In closing the Handbook it is appropriate to briefly speculate about what the future of patent analytics might look like. For the author of this Handbook it would be highly desirable to see the increasing availability of patent data in forms that are amenable for patent analytics. The USPTO PatentsView service is the model in this regard followed by the EPO. It is to be hoped that in future the WIPO PCT collection might also be made available. As we have seen in the Handbook considerable manual or computational processing is required on the part of analysts, notably with data cleaning and text processing. Some of this work could be done in advance such as the harmonisation of applicant and inventor names.
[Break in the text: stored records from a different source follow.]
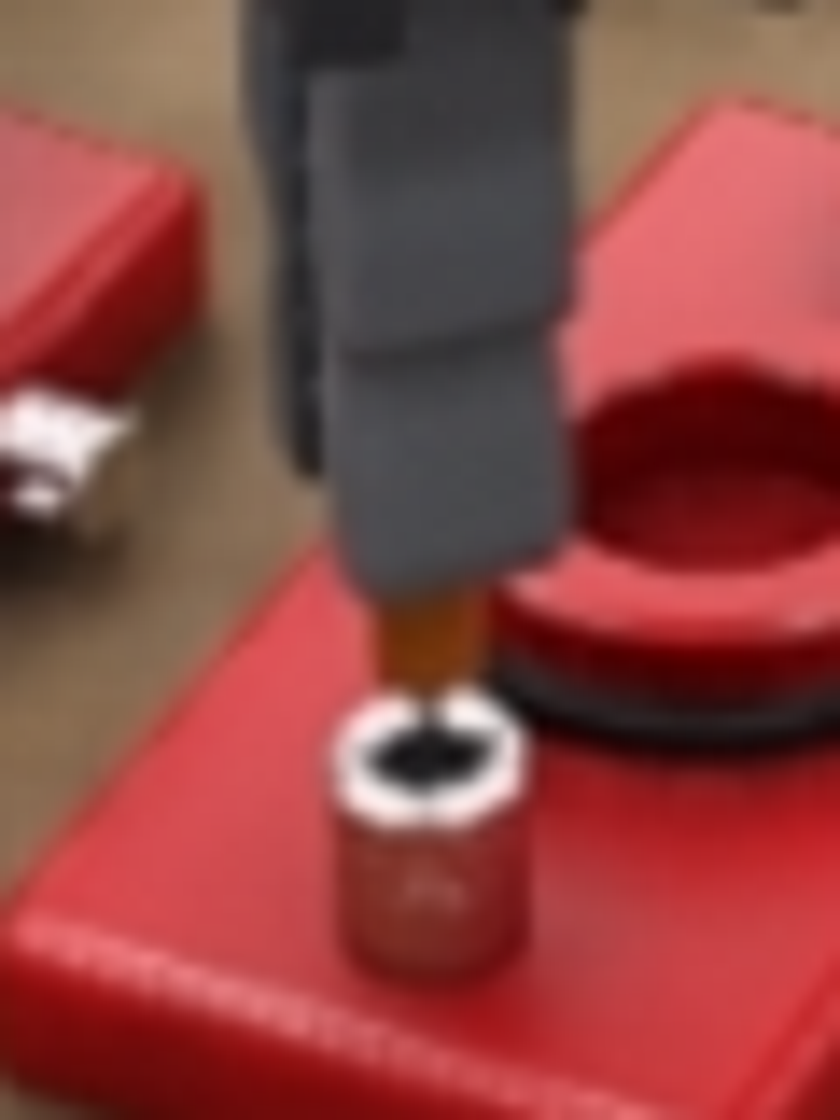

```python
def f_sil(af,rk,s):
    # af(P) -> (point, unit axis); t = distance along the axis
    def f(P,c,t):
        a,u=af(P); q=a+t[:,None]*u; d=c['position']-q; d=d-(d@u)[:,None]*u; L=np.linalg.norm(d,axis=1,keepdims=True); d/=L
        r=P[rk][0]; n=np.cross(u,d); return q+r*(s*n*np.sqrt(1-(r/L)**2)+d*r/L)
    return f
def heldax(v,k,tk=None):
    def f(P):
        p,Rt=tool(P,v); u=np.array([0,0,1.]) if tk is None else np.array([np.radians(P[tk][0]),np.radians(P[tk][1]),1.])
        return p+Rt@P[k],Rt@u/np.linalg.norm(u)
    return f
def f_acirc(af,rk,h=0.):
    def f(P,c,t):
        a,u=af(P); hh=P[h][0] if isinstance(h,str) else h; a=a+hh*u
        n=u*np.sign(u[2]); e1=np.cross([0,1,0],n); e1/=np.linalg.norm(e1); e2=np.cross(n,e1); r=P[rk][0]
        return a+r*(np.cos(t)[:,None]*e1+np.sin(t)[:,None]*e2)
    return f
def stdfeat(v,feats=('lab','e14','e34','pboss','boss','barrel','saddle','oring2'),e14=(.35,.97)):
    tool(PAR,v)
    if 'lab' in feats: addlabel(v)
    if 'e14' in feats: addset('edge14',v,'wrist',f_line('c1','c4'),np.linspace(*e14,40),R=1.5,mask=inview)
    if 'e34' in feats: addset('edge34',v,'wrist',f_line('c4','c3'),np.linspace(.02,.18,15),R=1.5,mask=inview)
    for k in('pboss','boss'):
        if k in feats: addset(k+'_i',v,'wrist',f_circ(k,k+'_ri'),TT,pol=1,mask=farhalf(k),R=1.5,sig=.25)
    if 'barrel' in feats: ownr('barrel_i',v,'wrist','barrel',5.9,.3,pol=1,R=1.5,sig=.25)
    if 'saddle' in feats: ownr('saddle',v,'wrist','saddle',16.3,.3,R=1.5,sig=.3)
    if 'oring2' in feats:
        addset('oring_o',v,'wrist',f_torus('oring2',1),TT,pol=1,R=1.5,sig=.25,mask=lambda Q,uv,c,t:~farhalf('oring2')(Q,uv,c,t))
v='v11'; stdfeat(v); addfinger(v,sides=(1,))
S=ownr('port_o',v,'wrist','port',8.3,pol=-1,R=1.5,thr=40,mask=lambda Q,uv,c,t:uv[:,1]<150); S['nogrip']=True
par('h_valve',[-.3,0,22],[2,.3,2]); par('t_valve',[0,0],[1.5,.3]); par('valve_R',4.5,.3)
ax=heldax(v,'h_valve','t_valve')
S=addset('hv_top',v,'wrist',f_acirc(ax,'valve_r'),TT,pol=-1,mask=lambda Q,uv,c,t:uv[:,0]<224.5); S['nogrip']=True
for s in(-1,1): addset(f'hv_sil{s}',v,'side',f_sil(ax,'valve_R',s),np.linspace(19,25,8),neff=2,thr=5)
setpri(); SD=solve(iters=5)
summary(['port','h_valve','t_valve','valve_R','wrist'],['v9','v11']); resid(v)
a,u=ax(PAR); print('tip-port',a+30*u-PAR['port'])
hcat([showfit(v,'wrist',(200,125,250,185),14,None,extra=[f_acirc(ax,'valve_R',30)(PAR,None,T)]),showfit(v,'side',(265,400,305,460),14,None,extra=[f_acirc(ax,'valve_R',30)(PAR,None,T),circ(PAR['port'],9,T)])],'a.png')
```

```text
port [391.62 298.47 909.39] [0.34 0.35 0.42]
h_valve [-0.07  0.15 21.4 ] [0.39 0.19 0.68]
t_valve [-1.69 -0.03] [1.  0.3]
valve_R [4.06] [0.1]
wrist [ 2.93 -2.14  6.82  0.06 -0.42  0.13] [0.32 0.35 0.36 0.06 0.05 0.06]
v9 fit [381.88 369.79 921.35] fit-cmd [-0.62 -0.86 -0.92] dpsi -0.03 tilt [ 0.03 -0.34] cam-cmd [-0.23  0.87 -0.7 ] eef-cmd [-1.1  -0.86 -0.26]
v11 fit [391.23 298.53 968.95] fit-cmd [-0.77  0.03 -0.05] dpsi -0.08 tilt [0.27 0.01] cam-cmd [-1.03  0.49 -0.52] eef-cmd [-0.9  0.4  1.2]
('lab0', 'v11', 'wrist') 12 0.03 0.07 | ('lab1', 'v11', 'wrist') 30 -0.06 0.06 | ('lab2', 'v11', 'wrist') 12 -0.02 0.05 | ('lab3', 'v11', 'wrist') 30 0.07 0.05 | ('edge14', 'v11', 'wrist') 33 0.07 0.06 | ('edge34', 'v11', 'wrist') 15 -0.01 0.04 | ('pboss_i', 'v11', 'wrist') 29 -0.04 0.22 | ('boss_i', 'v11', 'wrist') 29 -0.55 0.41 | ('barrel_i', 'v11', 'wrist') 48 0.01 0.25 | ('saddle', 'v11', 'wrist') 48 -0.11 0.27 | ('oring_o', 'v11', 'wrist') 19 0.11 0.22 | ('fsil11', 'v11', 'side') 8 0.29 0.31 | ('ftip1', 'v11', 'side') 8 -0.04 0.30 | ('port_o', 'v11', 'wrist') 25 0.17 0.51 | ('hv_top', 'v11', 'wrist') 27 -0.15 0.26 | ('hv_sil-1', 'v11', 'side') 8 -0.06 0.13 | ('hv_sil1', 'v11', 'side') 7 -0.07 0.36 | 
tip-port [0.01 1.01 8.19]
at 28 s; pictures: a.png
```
The OECD has done pioneering work in this area that is linked to work the EPO World Patent Statistical Database (PATSTAT). More recently the USPTO PatentsView service has done admirable work in disambiguating applicant and inventor names and geocoding patent data. It is highly desirable to support and encourage these types of initiatives for the benefit of the wider users of patent data. At the same time we could imagine that a great deal of the hard labour in text based patent analytics could be removed by following the example of the General Index which provides open access to the ngrams of over 57 million scientific articles. A similar initiative by patent offices with their texts could greatly improve the access of patent texts for analytics purposes by wider user communities. In a similar vein, as we saw in the example of fasttext, supporting and perhaps maintaining vector space models could greatly reduce duplication of effort by creating a common baseline. This would allow researchers and commercial providers to focus on the development of more specialist tasks.
Finally, as the first Handbook of its type the present work forms part of a wider effort to promote open patent analytics for the benefit of the wider community. I hope that the Handbook has proved useful and that you will contribute through your own work to the promotion of open patent analytics for the benefit of the wider community.